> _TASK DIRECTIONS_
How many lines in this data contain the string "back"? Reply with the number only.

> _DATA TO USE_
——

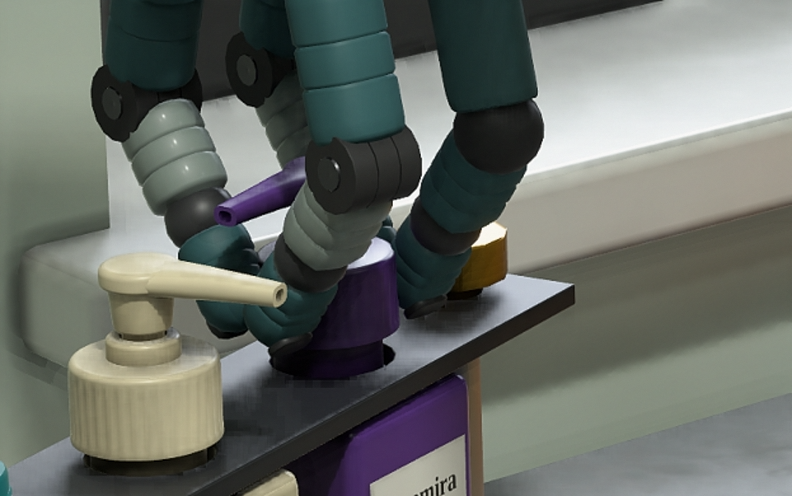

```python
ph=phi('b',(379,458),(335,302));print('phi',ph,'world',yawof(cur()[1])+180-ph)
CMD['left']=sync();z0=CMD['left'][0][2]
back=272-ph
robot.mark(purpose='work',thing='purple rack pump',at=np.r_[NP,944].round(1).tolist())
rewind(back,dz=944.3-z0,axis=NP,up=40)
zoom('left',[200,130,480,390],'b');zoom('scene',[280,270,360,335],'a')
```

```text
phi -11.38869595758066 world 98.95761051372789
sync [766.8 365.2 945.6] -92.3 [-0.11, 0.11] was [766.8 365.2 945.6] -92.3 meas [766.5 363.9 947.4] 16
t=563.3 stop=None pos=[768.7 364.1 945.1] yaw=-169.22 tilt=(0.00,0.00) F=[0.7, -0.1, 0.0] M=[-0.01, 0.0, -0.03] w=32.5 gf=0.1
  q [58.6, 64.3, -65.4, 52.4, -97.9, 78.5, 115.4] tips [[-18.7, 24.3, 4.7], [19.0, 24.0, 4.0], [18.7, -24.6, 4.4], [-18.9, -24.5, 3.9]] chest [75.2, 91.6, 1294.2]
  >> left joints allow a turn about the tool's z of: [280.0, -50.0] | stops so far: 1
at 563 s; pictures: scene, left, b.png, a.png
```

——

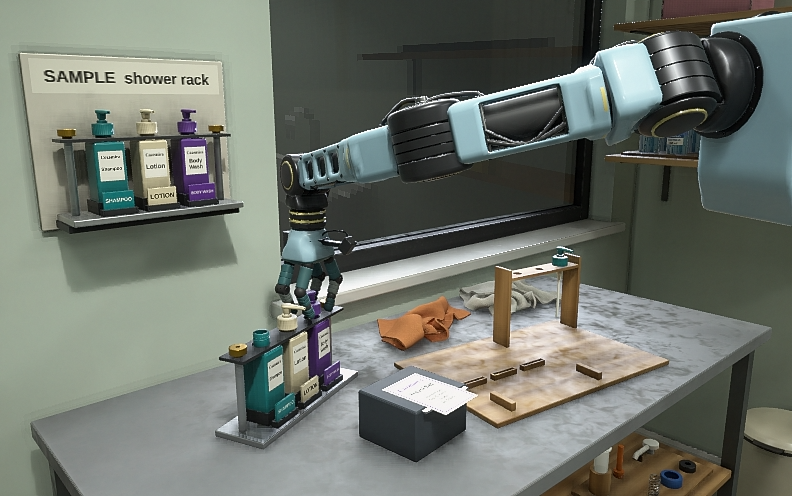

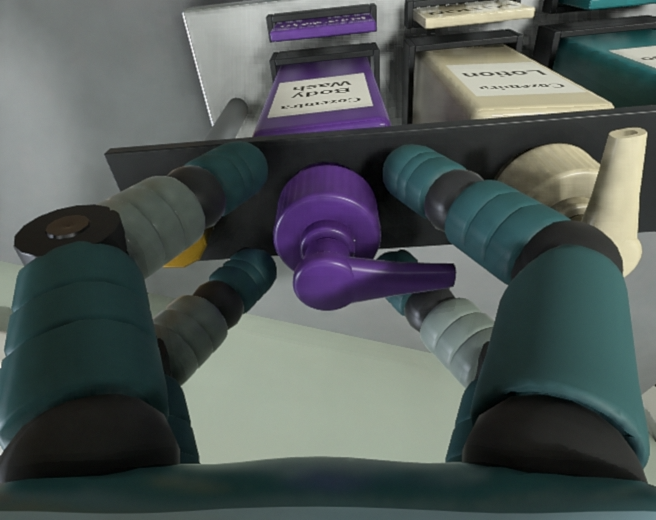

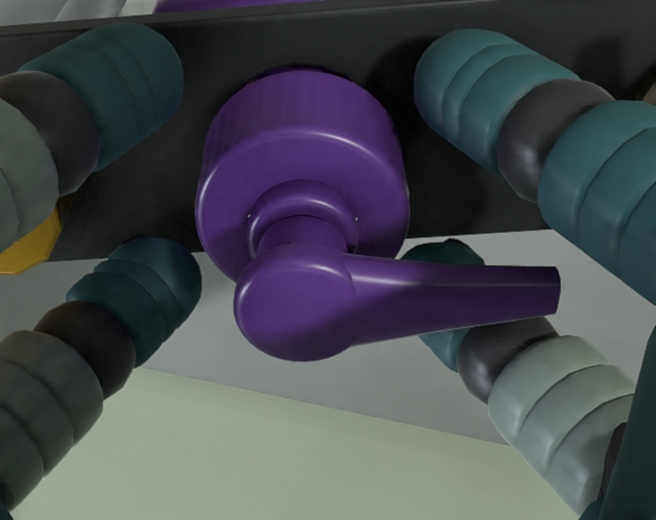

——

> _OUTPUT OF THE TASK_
2